Total revenues have been stable with the 2010-2015 average of $150.306 billion, producing an average gross profit of $3.505 billion or 2.36% of revenues. The return on equity has averaged 14.91% and the return on gross profit of 9.04%. Normally the return on gross profit would be higher than the return on equity, but GM has had a number of items that increased the net income figure above the gross profit. Therefore, the gross profit figure is the most conservative to use at this time. The average gross profit per share is $2.14 using 2015 share count. A PE of 15x would imply a price of $32.10. However, income based investors might consider the shares cheap. If $2.14 was the low or base case for earnings and GM paid $2.14 per share in dividends, which is less than GM spent repurchasing shares during 2015. Then GM would trade at $35.67 with a 6.00% yield or $42.80 with a 5.00% yield.
GM closed February 5th at $28.54, which is below the IPO price of $33.00 and where shares were repurchased. The average price paid for repurchased shares was $34.49 during 2015. Clearly, the market is questioning the capital allocation. The 102.45 million shares repurchase for $3.5 billion has declined in value by $610 million.

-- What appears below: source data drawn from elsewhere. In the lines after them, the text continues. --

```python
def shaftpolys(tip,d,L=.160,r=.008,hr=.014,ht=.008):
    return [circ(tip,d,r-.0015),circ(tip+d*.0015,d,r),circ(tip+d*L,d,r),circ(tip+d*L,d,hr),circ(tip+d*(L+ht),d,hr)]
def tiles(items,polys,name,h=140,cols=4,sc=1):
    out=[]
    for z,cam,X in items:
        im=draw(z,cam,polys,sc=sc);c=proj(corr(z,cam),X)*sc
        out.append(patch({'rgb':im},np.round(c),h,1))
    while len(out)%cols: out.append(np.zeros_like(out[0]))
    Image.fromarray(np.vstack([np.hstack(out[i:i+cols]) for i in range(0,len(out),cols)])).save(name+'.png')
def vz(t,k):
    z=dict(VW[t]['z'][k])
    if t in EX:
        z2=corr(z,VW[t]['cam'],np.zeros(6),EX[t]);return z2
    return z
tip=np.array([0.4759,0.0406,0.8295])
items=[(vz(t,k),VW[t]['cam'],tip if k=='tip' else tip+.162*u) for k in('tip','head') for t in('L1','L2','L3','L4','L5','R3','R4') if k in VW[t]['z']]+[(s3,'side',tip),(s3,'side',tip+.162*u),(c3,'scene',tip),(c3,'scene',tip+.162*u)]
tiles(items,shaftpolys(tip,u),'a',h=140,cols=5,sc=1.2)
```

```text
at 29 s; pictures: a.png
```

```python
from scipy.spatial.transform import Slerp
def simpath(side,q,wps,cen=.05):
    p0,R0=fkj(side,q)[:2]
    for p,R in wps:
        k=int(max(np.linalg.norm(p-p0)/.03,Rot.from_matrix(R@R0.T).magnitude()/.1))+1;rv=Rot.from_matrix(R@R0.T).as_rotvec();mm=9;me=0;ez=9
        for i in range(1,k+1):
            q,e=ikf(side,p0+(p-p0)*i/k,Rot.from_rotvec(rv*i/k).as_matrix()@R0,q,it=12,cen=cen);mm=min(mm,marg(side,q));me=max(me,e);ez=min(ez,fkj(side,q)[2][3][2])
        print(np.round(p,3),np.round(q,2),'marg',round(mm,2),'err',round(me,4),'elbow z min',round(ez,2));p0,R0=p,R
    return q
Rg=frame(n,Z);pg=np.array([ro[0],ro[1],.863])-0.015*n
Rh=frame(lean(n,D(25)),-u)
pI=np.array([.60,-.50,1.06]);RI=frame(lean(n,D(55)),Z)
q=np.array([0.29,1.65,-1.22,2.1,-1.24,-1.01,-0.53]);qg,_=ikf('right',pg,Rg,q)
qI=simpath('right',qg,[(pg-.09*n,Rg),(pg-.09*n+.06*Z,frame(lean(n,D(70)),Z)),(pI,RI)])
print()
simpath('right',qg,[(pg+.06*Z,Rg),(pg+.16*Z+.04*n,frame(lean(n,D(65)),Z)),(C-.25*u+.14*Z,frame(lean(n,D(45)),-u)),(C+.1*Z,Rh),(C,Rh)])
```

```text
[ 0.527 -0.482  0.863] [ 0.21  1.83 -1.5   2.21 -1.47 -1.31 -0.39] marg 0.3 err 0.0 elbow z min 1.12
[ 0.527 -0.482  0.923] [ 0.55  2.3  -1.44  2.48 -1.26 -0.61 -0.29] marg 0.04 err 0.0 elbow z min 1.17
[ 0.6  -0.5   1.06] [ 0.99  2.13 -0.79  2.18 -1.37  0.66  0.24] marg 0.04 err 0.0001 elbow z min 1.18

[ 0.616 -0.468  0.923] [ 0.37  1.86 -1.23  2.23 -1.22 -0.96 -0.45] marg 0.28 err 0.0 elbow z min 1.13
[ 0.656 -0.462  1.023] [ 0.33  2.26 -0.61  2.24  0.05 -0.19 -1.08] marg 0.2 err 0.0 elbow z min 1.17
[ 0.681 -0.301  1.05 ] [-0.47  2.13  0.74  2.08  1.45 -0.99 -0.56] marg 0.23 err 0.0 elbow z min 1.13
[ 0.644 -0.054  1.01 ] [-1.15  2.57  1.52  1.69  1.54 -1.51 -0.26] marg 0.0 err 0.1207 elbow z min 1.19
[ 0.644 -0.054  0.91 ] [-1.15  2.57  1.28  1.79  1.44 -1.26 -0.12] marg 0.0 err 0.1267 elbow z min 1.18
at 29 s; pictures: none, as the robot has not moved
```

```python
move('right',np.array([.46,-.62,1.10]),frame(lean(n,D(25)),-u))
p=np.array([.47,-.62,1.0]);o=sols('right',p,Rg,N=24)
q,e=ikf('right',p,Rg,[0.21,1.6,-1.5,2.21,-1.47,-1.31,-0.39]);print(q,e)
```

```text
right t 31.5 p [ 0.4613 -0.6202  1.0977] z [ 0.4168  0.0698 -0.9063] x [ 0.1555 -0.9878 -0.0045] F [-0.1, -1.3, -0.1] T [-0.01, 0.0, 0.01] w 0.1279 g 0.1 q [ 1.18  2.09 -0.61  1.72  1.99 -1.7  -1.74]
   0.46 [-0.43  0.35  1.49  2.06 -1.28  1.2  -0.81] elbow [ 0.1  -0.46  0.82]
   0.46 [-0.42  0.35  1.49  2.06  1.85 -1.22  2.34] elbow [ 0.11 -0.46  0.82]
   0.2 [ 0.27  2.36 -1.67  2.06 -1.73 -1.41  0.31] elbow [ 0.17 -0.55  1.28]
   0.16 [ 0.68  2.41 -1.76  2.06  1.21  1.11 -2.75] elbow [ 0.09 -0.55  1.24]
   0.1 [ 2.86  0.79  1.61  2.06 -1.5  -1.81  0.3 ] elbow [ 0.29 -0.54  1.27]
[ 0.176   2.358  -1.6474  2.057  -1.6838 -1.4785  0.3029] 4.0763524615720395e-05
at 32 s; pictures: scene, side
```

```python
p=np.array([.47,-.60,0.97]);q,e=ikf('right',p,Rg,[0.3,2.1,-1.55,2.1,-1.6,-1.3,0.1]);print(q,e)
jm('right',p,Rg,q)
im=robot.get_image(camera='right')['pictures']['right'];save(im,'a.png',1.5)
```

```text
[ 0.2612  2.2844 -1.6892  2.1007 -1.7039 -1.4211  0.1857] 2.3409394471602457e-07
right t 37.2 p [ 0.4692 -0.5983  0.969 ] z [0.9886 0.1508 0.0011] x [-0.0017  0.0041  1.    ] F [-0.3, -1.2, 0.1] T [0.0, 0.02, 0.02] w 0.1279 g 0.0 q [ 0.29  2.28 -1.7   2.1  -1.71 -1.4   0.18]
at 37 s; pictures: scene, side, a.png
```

A Dutch tender or a special variable (monthly/quarterly/annual) dividend might be a better method to create shareholder wealth. It could also provide investors with information on how the Board values GM. Currently, it appears that the GM Board values the firm higher than some Wall Street firms. A change in the capital allocation from share repurchase to dividend payment might be all that is required to unlock value.
If GM wants to increase investor confidence then they should clearly state which metric(s) are used to back up their undervalued belief.
An investment that reduces risk by paying a dividend is a preferred holding over a firm that repurchases shares and increases investment risk. When shares are repurchased debt per share increases and earning per share become more volatile. By some metrics GM has a low valuation, and it might be thanks to its more risky profile as a result of the share repurchase plan.
Disclosure: I am/we are long GM.
I wrote this article myself, and it expresses my own opinions. I am not receiving compensation for it (other than from Seeking Alpha). I have no business relationship with any company whose stock is mentioned in this article.
Additional disclosure: May sell covered calls, puts or add or sell position bases upon market conditions.